We go backwards before all was said
Before I uttered words that broke us beyond repair
Before I gave up on what I will now eternally regret

The door unshuts with you still standing there
Mouths unmoved
words retracted
Instead I hug you tightly, let you know I still care
Maybe just maybe you would still be here.

If I should have a daughter

If I should have a daughter
The first thing I will teach her is
No not how to talk
But how to listen

Listen to her voice of reason
Telling her she can achieve anything
That she holds the key to her own destiny
And not the destiny prescribed by society

I will teach her how to express herself
How to use words to communicate her thoughts
Actions to back them up
And not hide her opinions because she’s expected to

I will show her the world
And as much as I’d like to do that in reality
I might have to Improvise with a crash course in geography
And we can explore the planets with our books and imaginations
As I would teach her that books and her imaginations would be her first tool to realization

Of course I won’t forget to teach her of disappointments
And the sometimes cruel reality of expectations
Of how open hearts will sometimes break
And her trust might be on a lost cause

I will have to have the ice cream and chocolates ready
As I let her understand that tears like rain will help wash dirt away
That love as it may will sometimes lead to shattered hearts
But time will slowly but surely mend the parts

She will learn that experiences however bad will make her grow
And like her mother she would gain the strength to overcome all obstacles
My end will only be her beginning
And without me she will go on to become anything
Regardless of her imperfections and her flaws
Because she comes from a lineage of warriors

Overall I’ll teach her of gratitude
How to be thankful
For everything she is and will be
I will teach her of where faith has taken me
And how far she could go if she just believes

The Kid you couldn’t help

By now I must be the kid who committed suicide
A lot of you are probably wondering what went wrong
Well what did you know about me before I committed suicide?
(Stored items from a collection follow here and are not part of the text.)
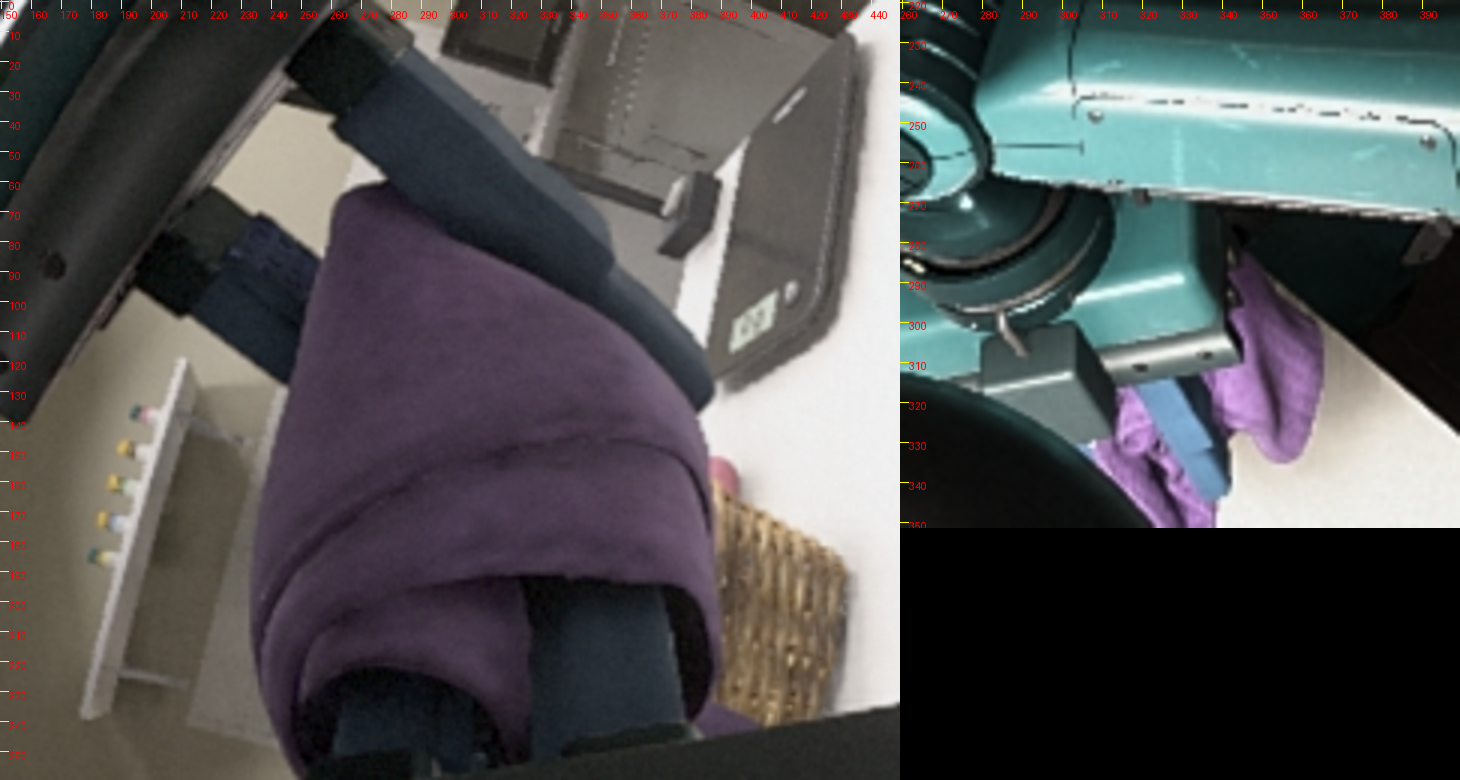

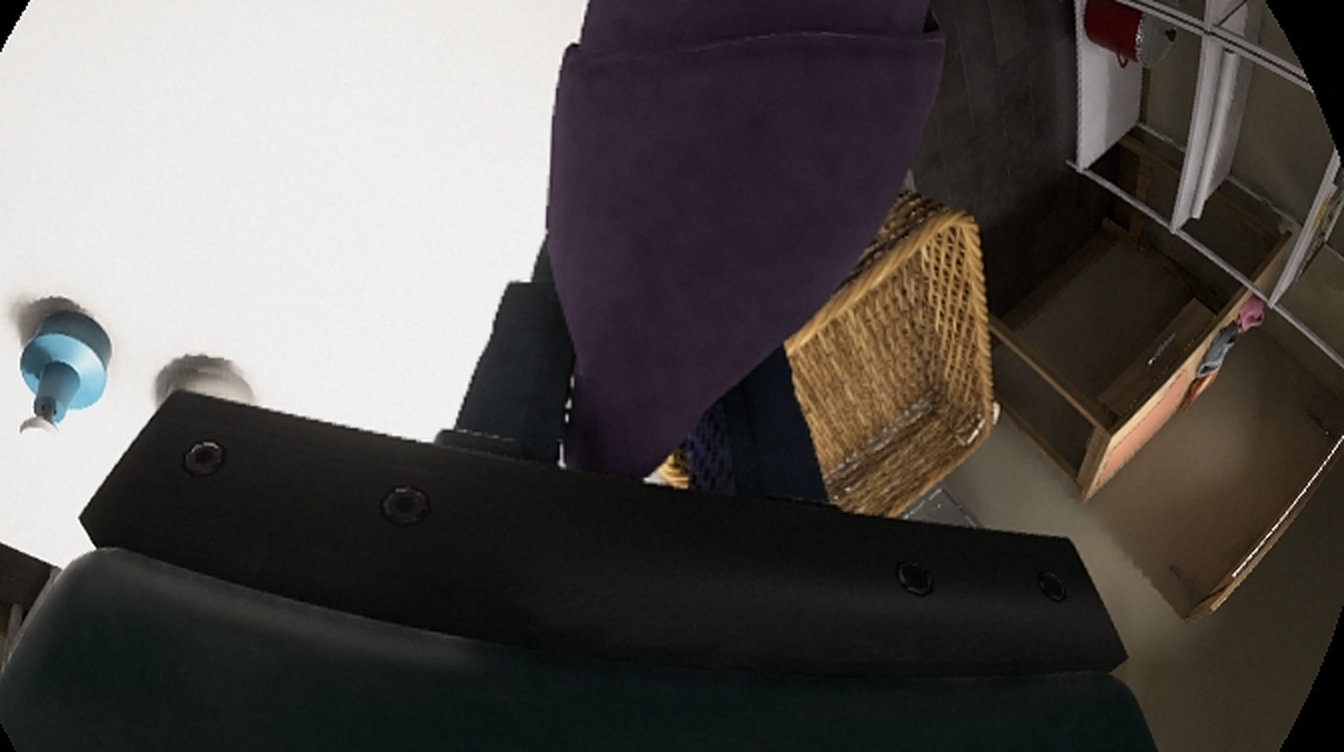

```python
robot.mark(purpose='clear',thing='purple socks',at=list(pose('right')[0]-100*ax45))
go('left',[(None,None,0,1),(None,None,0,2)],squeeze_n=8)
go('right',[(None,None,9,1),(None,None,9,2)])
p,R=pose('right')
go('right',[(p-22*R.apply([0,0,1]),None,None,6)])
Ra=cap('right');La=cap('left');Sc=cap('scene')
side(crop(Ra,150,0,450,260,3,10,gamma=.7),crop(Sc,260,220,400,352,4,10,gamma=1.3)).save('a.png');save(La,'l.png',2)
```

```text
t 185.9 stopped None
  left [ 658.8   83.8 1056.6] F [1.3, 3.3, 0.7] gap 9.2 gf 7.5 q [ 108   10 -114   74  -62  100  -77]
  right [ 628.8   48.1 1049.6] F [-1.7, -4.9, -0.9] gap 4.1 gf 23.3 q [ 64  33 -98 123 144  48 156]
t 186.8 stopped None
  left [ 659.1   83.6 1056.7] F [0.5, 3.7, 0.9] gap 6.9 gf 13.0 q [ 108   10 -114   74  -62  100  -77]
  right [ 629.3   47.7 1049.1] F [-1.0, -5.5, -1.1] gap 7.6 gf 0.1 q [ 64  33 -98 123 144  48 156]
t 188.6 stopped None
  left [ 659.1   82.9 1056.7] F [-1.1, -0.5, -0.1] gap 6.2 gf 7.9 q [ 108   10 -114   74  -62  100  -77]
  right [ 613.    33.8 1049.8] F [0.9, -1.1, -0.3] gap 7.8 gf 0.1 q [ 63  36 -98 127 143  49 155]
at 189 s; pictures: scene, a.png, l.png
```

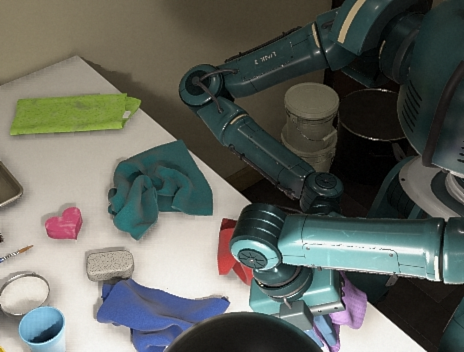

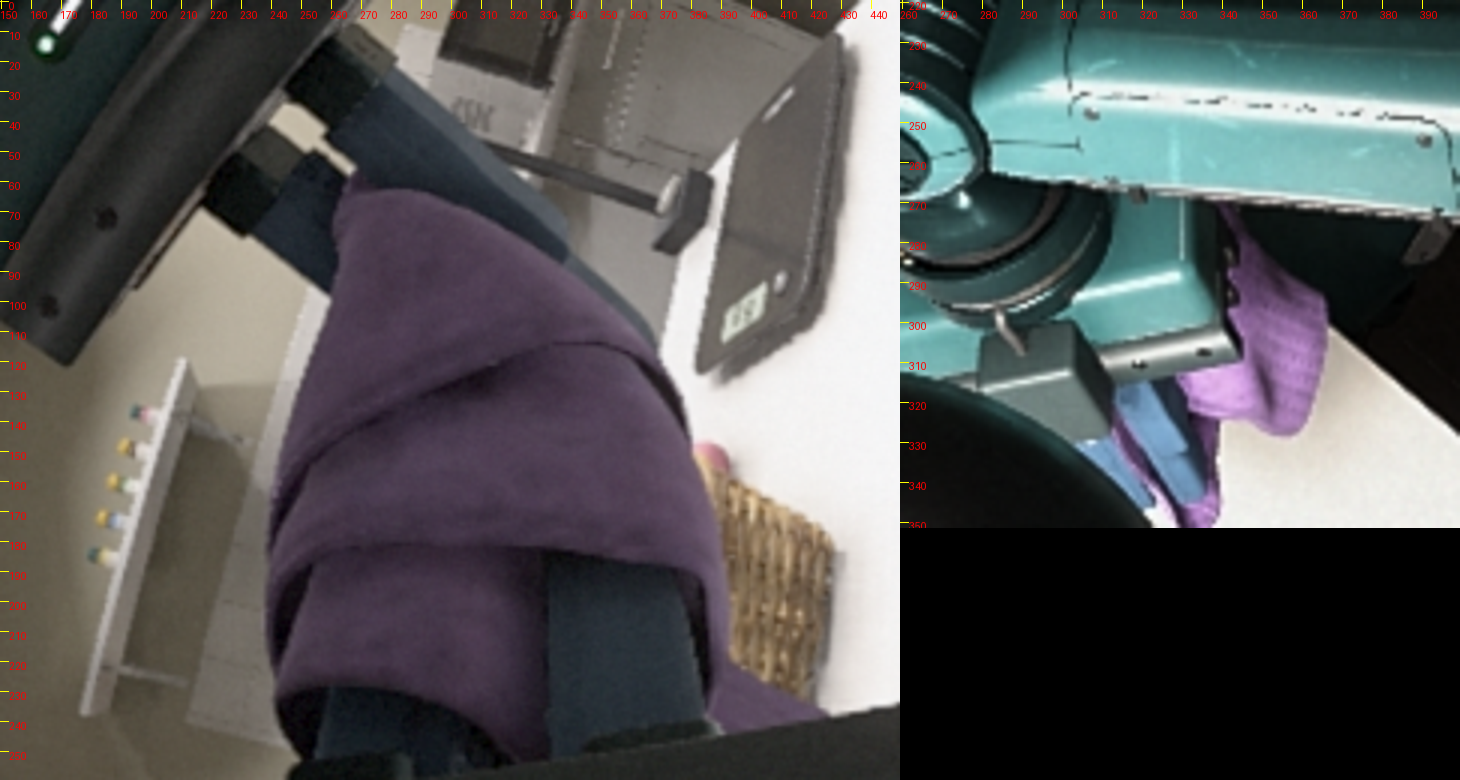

Did you notice how I would stare into thin air?
Thinking of the many places I’d rather be
Did you notice how I would never speak?
Unless necessary and even then I mostly squeak
You probably didn’t
you were part of those people who merely ignored me
Those people who reminded me I was a nobody

No you didn’t say it but you didn’t have to
I could hear it loud enough from your actions
The little laughs at my expense
The assumptions that I can’t speak for my lack of sense
When all I wanted were friends

No you didn’t notice my hate from the lack of love
My rage cause I knew I deserved better
My envy for the people it seemed God loved more
The depression that grew from the realization that I would never get there

You’re probably now wondering why you never noticed
Well the signs were there if you cared enough to look
Maybe you could have changed my mind, maybe you couldn’t
Well no need for regrets
This is only one story of a kid you couldn’t help.

Love Hate

Felt like I was on a new high
Felt the happiness flame up like fire
Even in the dark you were my eternal light
Nothing could have possibly felt this right

It seemed like life was at its blissful peak
And yet I’ve never felt so weak
But it didn’t matter
Cause you were there and I had my happily ever after

But the end came later than sooner
And reality hit with its sad humor
To have gotten so far
But to find out in the end that it was nothing but a farce
To find out I was nothing of importance
More like an actress with a performance

But that’s life you know
With sadness lurking in every hole
And just like everything else
Love buried in all that lies
Still inevitably dies

Perfect Stranger

I may never admit this to you
But I noticed you noticing me
And even from the far distance
You already captivated me

I know better than to talk to strangers
I know of all the possible risks
But if you had walked past me
I may have shocked us both by taking the lead

Much to my relief
You stopped in front of me
And although you said the silliest thing
Just staring at your face filled me with need
After that everything you said became the perfect thing

CHOICES…

Ever thought how you’d end?

What the future would be like?

What people would have to say when you die?

 

The way we choose to live today is likely to affect tomorrow

The way we treat others is likely to follow

The things we have said will surely reflect

The actions we have done we’d bear their effect

Whatever we think of ourselves would not in the end matter

Its whatever we make of ourselves that would affect the latter

The sins we have committed we would eventually bear its consequences

The souls we destroyed we would certainly bear their vengeances

The things we should have done or shouldn’t have done would pile as regrets

The regrets would eventually turn to bitterness

With just bitterness the end would only seem meaningless

This is only for those who have lived or are living life so clueless

But For those who have lived and are living life righteously

Those who are willing to gain their labour’s fruit patiently

Those whose words have only brought blessings

Whose actions have gained cheering

Whose life is worth remembering

who treated others with kindness

Who no matter the hardship only lived with brightness

For those the end would surely come with gracefulness

The life we should live should be one we could account for

The kind of life where even in the end there are little regrets

Where the funeral would be a grand event

Where our name would forever be known for generations to come

But of course for only the good we have done

 

I say this in the memory of the great life of a legend

Whose name would forever be said with praise

Who would be known for the inspiration he raised

Muhammed Ali was a man of greatness

And he would be remembered for that greatness

May his soul rest in perfect piece.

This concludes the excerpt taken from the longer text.